In an interview with Sudan Tribune, al-Mahdi underlined that the revision of the CPA should not affect the gains of southern Sudan. However he said it is important to transform this bilateral deal to a comprehensive agreement with the participation of all the Sudanese political forces.
He also said that the CPA reserves 52% in the power sharing protocol to the ruling National Congress ¨Party, adding that this percentage hinders peace achievement in Darfur. "You cannot make any deal in Darfur while you are reserving 52% for the NCP" Al-Mahdi said.
The leader of Umma party explained that besides the need for national consensus, the CPA should be amended to correct some obscure aspects in the deal, and to add some neglected protocols.

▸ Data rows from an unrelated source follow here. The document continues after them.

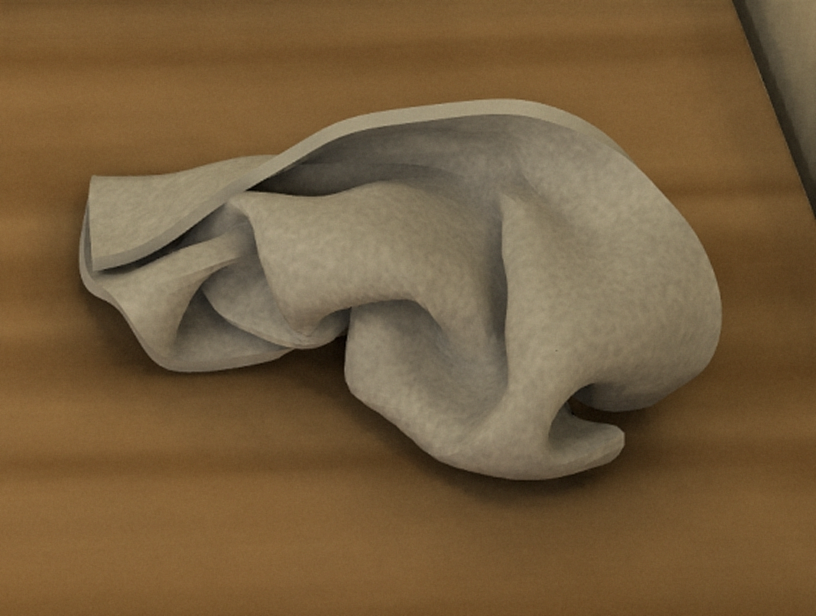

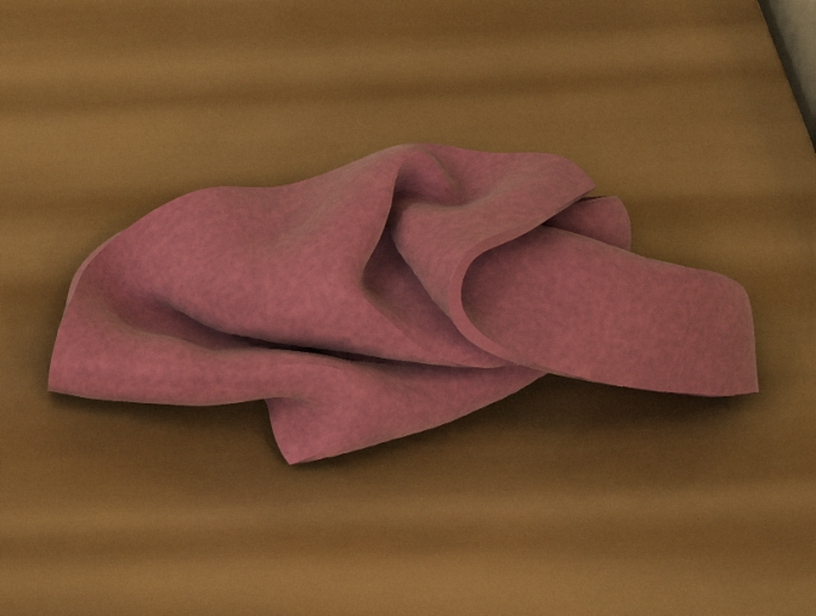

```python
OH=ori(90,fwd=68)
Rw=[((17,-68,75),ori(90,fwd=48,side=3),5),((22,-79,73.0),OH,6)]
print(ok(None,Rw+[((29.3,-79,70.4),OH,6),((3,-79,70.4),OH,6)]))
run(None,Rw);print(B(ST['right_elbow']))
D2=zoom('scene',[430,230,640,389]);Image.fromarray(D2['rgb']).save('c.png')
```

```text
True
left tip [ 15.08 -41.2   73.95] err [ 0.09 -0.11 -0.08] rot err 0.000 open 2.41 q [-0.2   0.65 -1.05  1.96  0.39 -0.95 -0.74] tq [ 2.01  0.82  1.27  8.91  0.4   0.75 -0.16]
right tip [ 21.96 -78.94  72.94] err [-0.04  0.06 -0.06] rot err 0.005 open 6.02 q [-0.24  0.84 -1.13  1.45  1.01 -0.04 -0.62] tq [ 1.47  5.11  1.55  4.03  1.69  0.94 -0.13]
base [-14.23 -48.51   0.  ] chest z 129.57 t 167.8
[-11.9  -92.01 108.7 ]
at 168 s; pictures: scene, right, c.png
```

With regard to the Darfur crisis, al-Mahdi said the reason of this conflict that the Islamist ruling party tried to change the socio-political map in Darfur. He held the NCP responsible of all the current problems in Darfur accusing it of not seeking genuine solutions.
During the different parliamentary regimes, the Sudanese Islamists failed to gain important constituencies in Darfur. But since the 1989 coup d’Etat, the government started to reshape the indigenous administration and divide localities in order to gives the newly created administrative entities to Arab tribes. It also supported the Arab militia since the nineties in their attacks against the Fur and Massalittes tribes.
Al-Mahdi said the reason of Sudan’s calamity that a minority party — NCP — attempted to implement a partisan Islamist program in a country which is so full of diversity, and several cultures.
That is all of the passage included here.